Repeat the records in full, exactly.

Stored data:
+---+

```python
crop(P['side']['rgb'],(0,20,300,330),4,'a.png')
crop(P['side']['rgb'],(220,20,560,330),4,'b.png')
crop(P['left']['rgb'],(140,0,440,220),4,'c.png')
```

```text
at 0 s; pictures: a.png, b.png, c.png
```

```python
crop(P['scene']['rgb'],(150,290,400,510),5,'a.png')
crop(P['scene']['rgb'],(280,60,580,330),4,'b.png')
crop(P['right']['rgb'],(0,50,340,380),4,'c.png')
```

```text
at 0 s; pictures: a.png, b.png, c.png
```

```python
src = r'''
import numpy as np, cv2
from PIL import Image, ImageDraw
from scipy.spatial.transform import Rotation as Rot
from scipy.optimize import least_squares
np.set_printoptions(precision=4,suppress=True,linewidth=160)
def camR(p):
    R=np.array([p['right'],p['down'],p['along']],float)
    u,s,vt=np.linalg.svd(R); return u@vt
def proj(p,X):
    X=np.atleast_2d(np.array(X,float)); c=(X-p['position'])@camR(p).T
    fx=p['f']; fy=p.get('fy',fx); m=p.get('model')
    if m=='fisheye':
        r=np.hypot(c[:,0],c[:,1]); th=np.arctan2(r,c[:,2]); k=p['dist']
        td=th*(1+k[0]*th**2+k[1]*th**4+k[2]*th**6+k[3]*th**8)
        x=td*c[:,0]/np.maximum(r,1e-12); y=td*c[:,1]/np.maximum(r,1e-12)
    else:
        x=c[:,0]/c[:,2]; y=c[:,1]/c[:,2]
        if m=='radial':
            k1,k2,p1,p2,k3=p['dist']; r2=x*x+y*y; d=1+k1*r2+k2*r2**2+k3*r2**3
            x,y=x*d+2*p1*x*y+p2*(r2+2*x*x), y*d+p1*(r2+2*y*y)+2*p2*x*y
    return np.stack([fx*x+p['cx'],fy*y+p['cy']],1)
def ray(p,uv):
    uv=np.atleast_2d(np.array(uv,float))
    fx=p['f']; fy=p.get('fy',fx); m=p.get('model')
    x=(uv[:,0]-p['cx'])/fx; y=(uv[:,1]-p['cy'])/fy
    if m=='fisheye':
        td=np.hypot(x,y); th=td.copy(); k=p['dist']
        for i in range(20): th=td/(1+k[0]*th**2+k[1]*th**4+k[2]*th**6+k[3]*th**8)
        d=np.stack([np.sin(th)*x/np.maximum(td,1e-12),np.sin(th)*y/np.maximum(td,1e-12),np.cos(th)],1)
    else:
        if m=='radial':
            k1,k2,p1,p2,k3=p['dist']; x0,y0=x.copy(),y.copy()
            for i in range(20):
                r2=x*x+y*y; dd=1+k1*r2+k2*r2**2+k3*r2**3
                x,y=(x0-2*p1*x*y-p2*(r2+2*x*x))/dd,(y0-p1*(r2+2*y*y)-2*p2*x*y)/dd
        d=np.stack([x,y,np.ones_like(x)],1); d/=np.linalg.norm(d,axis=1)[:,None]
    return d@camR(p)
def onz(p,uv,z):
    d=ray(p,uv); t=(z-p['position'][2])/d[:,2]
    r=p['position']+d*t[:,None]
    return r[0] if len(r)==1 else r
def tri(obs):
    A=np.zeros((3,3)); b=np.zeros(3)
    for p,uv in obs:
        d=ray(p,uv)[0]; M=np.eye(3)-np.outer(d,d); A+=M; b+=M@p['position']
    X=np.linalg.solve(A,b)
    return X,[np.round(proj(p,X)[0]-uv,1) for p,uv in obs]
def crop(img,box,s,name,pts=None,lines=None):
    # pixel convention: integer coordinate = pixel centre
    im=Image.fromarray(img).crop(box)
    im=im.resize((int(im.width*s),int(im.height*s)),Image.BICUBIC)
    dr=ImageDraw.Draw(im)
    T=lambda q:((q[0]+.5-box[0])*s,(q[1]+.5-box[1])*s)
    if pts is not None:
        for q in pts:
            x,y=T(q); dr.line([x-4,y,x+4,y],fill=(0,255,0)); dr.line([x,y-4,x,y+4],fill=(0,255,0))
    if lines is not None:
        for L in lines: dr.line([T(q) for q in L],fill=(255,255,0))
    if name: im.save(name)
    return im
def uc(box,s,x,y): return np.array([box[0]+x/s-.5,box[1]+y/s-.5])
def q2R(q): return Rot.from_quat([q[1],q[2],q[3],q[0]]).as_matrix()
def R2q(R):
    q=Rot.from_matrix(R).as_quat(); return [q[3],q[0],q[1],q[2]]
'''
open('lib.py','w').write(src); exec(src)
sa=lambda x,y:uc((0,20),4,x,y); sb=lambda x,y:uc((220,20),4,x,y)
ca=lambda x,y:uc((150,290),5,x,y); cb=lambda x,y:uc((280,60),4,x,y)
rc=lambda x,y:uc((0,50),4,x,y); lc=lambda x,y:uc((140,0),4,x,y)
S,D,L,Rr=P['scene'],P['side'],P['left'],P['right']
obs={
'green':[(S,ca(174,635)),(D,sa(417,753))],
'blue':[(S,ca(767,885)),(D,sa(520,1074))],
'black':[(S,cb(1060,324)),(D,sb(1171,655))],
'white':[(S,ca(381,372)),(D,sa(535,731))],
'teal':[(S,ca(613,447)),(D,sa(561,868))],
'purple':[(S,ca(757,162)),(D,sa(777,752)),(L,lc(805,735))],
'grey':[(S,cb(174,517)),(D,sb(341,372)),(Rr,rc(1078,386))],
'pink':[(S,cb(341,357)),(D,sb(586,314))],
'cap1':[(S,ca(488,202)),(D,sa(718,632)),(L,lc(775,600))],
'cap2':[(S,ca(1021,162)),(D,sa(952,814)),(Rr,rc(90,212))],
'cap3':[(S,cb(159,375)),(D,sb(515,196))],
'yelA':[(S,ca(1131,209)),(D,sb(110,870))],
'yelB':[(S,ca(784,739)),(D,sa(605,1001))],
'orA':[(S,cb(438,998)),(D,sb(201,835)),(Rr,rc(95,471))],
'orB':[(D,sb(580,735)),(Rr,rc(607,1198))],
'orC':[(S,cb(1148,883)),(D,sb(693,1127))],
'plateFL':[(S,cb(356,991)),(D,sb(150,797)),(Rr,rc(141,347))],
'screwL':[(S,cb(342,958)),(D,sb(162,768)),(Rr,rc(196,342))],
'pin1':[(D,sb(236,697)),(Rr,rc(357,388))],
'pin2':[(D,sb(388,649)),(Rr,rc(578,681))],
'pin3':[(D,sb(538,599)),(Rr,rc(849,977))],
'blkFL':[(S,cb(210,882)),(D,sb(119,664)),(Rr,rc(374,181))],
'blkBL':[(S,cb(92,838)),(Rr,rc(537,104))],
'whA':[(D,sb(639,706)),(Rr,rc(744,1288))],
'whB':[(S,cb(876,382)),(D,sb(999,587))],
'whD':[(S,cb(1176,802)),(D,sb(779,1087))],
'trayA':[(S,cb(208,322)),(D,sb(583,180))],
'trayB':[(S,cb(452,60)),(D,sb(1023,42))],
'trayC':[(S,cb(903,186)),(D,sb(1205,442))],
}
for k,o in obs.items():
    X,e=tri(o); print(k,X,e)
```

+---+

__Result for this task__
```python
crop(P['side']['rgb'],(0,20,300,330),4,'a.png')
crop(P['side']['rgb'],(220,20,560,330),4,'b.png')
crop(P['left']['rgb'],(140,0,440,220),4,'c.png')
```

```text
at 0 s; pictures: a.png, b.png, c.png
```

```python
crop(P['scene']['rgb'],(150,290,400,510),5,'a.png')
crop(P['scene']['rgb'],(280,60,580,330),4,'b.png')
crop(P['right']['rgb'],(0,50,340,380),4,'c.png')
```

```text
at 0 s; pictures: a.png, b.png, c.png
```

```python
src = r'''
import numpy as np, cv2
from PIL import Image, ImageDraw
from scipy.spatial.transform import Rotation as Rot
from scipy.optimize import least_squares
np.set_printoptions(precision=4,suppress=True,linewidth=160)
def camR(p):
    R=np.array([p['right'],p['down'],p['along']],float)
    u,s,vt=np.linalg.svd(R); return u@vt
def proj(p,X):
    X=np.atleast_2d(np.array(X,float)); c=(X-p['position'])@camR(p).T
    fx=p['f']; fy=p.get('fy',fx); m=p.get('model')
    if m=='fisheye':
        r=np.hypot(c[:,0],c[:,1]); th=np.arctan2(r,c[:,2]); k=p['dist']
        td=th*(1+k[0]*th**2+k[1]*th**4+k[2]*th**6+k[3]*th**8)
        x=td*c[:,0]/np.maximum(r,1e-12); y=td*c[:,1]/np.maximum(r,1e-12)
    else:
        x=c[:,0]/c[:,2]; y=c[:,1]/c[:,2]
        if m=='radial':
            k1,k2,p1,p2,k3=p['dist']; r2=x*x+y*y; d=1+k1*r2+k2*r2**2+k3*r2**3
            x,y=x*d+2*p1*x*y+p2*(r2+2*x*x), y*d+p1*(r2+2*y*y)+2*p2*x*y
    return np.stack([fx*x+p['cx'],fy*y+p['cy']],1)
def ray(p,uv):
    uv=np.atleast_2d(np.array(uv,float))
    fx=p['f']; fy=p.get('fy',fx); m=p.get('model')
    x=(uv[:,0]-p['cx'])/fx; y=(uv[:,1]-p['cy'])/fy
    if m=='fisheye':
        td=np.hypot(x,y); th=td.copy(); k=p['dist']
        for i in range(20): th=td/(1+k[0]*th**2+k[1]*th**4+k[2]*th**6+k[3]*th**8)
        d=np.stack([np.sin(th)*x/np.maximum(td,1e-12),np.sin(th)*y/np.maximum(td,1e-12),np.cos(th)],1)
    else:
        if m=='radial':
            k1,k2,p1,p2,k3=p['dist']; x0,y0=x.copy(),y.copy()
            for i in range(20):
                r2=x*x+y*y; dd=1+k1*r2+k2*r2**2+k3*r2**3
                x,y=(x0-2*p1*x*y-p2*(r2+2*x*x))/dd,(y0-p1*(r2+2*y*y)-2*p2*x*y)/dd
        d=np.stack([x,y,np.ones_like(x)],1); d/=np.linalg.norm(d,axis=1)[:,None]
    return d@camR(p)
def onz(p,uv,z):
    d=ray(p,uv); t=(z-p['position'][2])/d[:,2]
    r=p['position']+d*t[:,None]
    return r[0] if len(r)==1 else r
def tri(obs):
    A=np.zeros((3,3)); b=np.zeros(3)
    for p,uv in obs:
        d=ray(p,uv)[0]; M=np.eye(3)-np.outer(d,d); A+=M; b+=M@p['position']
    X=np.linalg.solve(A,b)
    return X,[np.round(proj(p,X)[0]-uv,1) for p,uv in obs]
def crop(img,box,s,name,pts=None,lines=None):
    # pixel convention: integer coordinate = pixel centre
    im=Image.fromarray(img).crop(box)
    im=im.resize((int(im.width*s),int(im.height*s)),Image.BICUBIC)
    dr=ImageDraw.Draw(im)
    T=lambda q:((q[0]+.5-box[0])*s,(q[1]+.5-box[1])*s)
    if pts is not None:
        for q in pts:
            x,y=T(q); dr.line([x-4,y,x+4,y],fill=(0,255,0)); dr.line([x,y-4,x,y+4],fill=(0,255,0))
    if lines is not None:
        for L in lines: dr.line([T(q) for q in L],fill=(255,255,0))
    if name: im.save(name)
    return im
def uc(box,s,x,y): return np.array([box[0]+x/s-.5,box[1]+y/s-.5])
def q2R(q): return Rot.from_quat([q[1],q[2],q[3],q[0]]).as_matrix()
def R2q(R):
    q=Rot.from_matrix(R).as_quat(); return [q[3],q[0],q[1],q[2]]
'''
open('lib.py','w').write(src); exec(src)
sa=lambda x,y:uc((0,20),4,x,y); sb=lambda x,y:uc((220,20),4,x,y)
ca=lambda x,y:uc((150,290),5,x,y); cb=lambda x,y:uc((280,60),4,x,y)
rc=lambda x,y:uc((0,50),4,x,y); lc=lambda x,y:uc((140,0),4,x,y)
S,D,L,Rr=P['scene'],P['side'],P['left'],P['right']
obs={
'green':[(S,ca(174,635)),(D,sa(417,753))],
'blue':[(S,ca(767,885)),(D,sa(520,1074))],
'black':[(S,cb(1060,324)),(D,sb(1171,655))],
'white':[(S,ca(381,372)),(D,sa(535,731))],
'teal':[(S,ca(613,447)),(D,sa(561,868))],
'purple':[(S,ca(757,162)),(D,sa(777,752)),(L,lc(805,735))],
'grey':[(S,cb(174,517)),(D,sb(341,372)),(Rr,rc(1078,386))],
'pink':[(S,cb(341,357)),(D,sb(586,314))],
'cap1':[(S,ca(488,202)),(D,sa(718,632)),(L,lc(775,600))],
'cap2':[(S,ca(1021,162)),(D,sa(952,814)),(Rr,rc(90,212))],
'cap3':[(S,cb(159,375)),(D,sb(515,196))],
'yelA':[(S,ca(1131,209)),(D,sb(110,870))],
'yelB':[(S,ca(784,739)),(D,sa(605,1001))],
'orA':[(S,cb(438,998)),(D,sb(201,835)),(Rr,rc(95,471))],
'orB':[(D,sb(580,735)),(Rr,rc(607,1198))],
'orC':[(S,cb(1148,883)),(D,sb(693,1127))],
'plateFL':[(S,cb(356,991)),(D,sb(150,797)),(Rr,rc(141,347))],
'screwL':[(S,cb(342,958)),(D,sb(162,768)),(Rr,rc(196,342))],
'pin1':[(D,sb(236,697)),(Rr,rc(357,388))],
'pin2':[(D,sb(388,649)),(Rr,rc(578,681))],
'pin3':[(D,sb(538,599)),(Rr,rc(849,977))],
'blkFL':[(S,cb(210,882)),(D,sb(119,664)),(Rr,rc(374,181))],
'blkBL':[(S,cb(92,838)),(Rr,rc(537,104))],
'whA':[(D,sb(639,706)),(Rr,rc(744,1288))],
'whB':[(S,cb(876,382)),(D,sb(999,587))],
'whD':[(S,cb(1176,802)),(D,sb(779,1087))],
'trayA':[(S,cb(208,322)),(D,sb(583,180))],
'trayB':[(S,cb(452,60)),(D,sb(1023,42))],
'trayC':[(S,cb(903,186)),(D,sb(1205,442))],
}
for k,o in obs.items():
    X,e=tri(o); print(k,X,e)
```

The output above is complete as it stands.